As many of you would be aware, in May 2016, the Government announced major reforms to superannuation. With a few adjustments along the way, these reforms have now been passed through the senate.
Following is a summary of the key changes that need to be considered by SMSF trustees moving into the new year:
The concessional contribution cap will reduce to $25,000 per annum from 1 July 2017 (currently $30,000 for under 50s and $35,000 for over 50s).
The ‘10% rule’ for personal contributions will be removed from 1 July 2017 thereby allowing employees to claim the balance of their concessional contributions cap personally.
The income threshold for Division 293 tax will reduce to $250,000 from 1 July 2017 (currently $300,000). This is where additional tax is payable on concessional contributions for individuals with income greater than $250,000.
A catch up rule for concessional contributions will be introduced from 1 July 2018 allowing members with superannuation balances of $500,000 or less to carry forward any unused concessional contribution caps over a 5 year period.
Non Concessional Contributions
The proposed $500,000 lifetime non concessional contribution cap was scrapped.
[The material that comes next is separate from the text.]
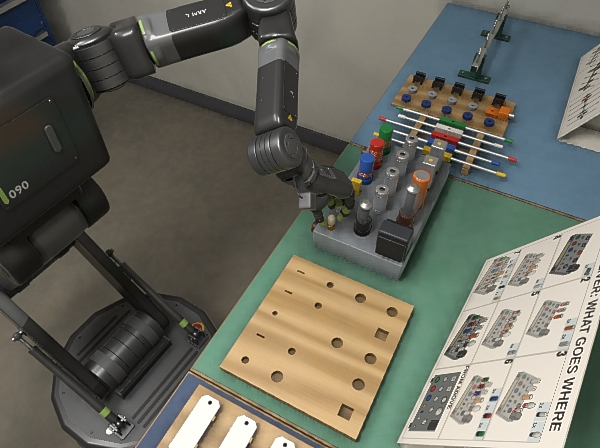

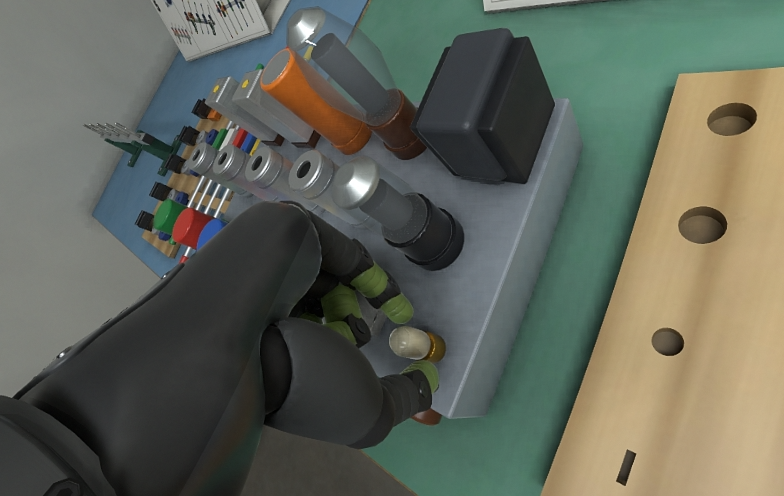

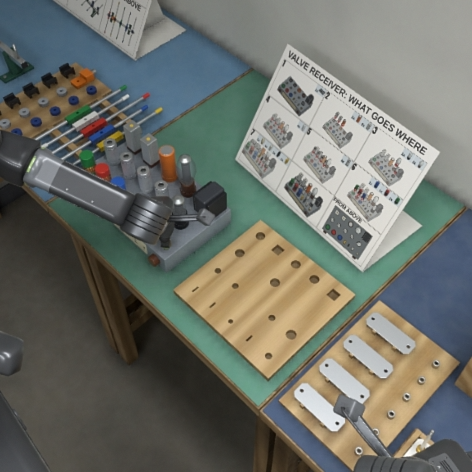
The non concessional contribution cap will now reduce to $100,000 per annum from 1 July 2017 (currently $180,000pa).
Members with superannuation balances of $1.6m or above will no longer be able to make any non concessional contributions regardless of age or work status.
The three year bring forward rule will still be available for members under age 65 with superannuation balances of less than $1.6m, however implementation has increased in complexity. Two areas to note:
There are transitional measures for members who trigger/ed (but not fully utilise/d) their bring forward NCC cap in the 2016 or 2017 financial years; and
Members will have a reduced bring forward cap if their superannuation balance is over $1.4m.
$1.6m Pension Transfer Balance Cap
The government has introduced a pension Transfer Balance Cap to limit the total amount a member can transfer to a pension where the investments earnings of the pension assets are tax free.
From 1 July 2017, the transfer balance cap will be $1.6m.
A member will trigger their transfer balance cap with one of the following four events:
On 1 July 2017 for pre existing pensions.
Commencement date for all new pensions from 1 July 2017.
Conversion of a TRIS to an account based pension.
In the case of a reversionary pension, 6 months after the date of death.
If a member has more than $1.6m in superannuation, only $1.6m can be transferred to a tax free pension. The remaining balance, above $1.6, can remain in accumulation within the fund with investment earnings on these assets taxed at the usual 15%.
For members with existing pensions of over $1.6m at 30 June 2017, they must commute (reallocate) the portion of their pension over $1.6m to accumulation (or pay out the excess as a benefit payment) or they will incur tax on ATO calculated notional earnings on the excess.
Transition to Retirement Income Streams (“TRIS”)
From 1 July 2017, investment earnings from assets used to provide a TRIS will no longer be exempt from tax.
Investment earnings from assets providing a TRIS will be taxed at 15% (10% for capital gains).
Existing TRIS assets at 1 July 2017 will obtain CGT reset relief (see discussion below).
The government has removed the option to treat pension payments from TRIS as lump sums for tax purposes.
Capital Gains Tax (“CGT”) Relief For Pension Members
Under the existing law, when an asset used to provide for a pension (including a TRIS) is sold, the realised capital gain is exempt from tax.
The government has provided CGT relief for members who rollback a portion of their pension to accumulation (due to exceeding the $1.6m pension transfer balance cap) and for those who are running TRIS. As without any CGT relief, the sale of assets funding these pensions previously would have been exempt from CGT and may now be taxed. (e.g. a TRIS asset sold on 2 July 2017 would give rise to CGT whereas if the asset was sold on 29 June 2017 the capital gain would be exempt from tax).
The new legislation broadly allows trustees to elect for the cost bases of existing pension assets to be reset to market value (on an asset by asset basis) at or before 30 June 2017 to protect the gains already accumulated before the changes were introduced from tax.
For unsegregated funds (i.e. where there are both accumulation and pension accounts), cost base reset is also available, however the capital gain related to the accumulation portion of any asset is taxable with the trustees able to defer payment of the CGT until the asset is actually sold.
The original announcements proposed the removal of the work test for members over age 65.
This proposal was repealed and the existing work test requirements still apply.
The existing, and now continuing work test requires a member over age 65 to be gainfully employed on at least a part time basis in the financial year in which the contribution is made. A member is gainfully employed on at least a part time basis during a financial year if the member has worked at least 40 hours in a period of no more than 30 consecutive days in that financial year. The trustee cannot take prospective employment into account – the member must have worked at least 40 hours in the financial year before the trustee can accept the contribution.
We note, the above is simply an overview of the superannuation reforms and consider it important to engage your adviser in the new year to ensure you are fully across the changes.
DISCLAIMER: This article is intended to provide a general summary only and should not be relied on as a substitute for professional advice.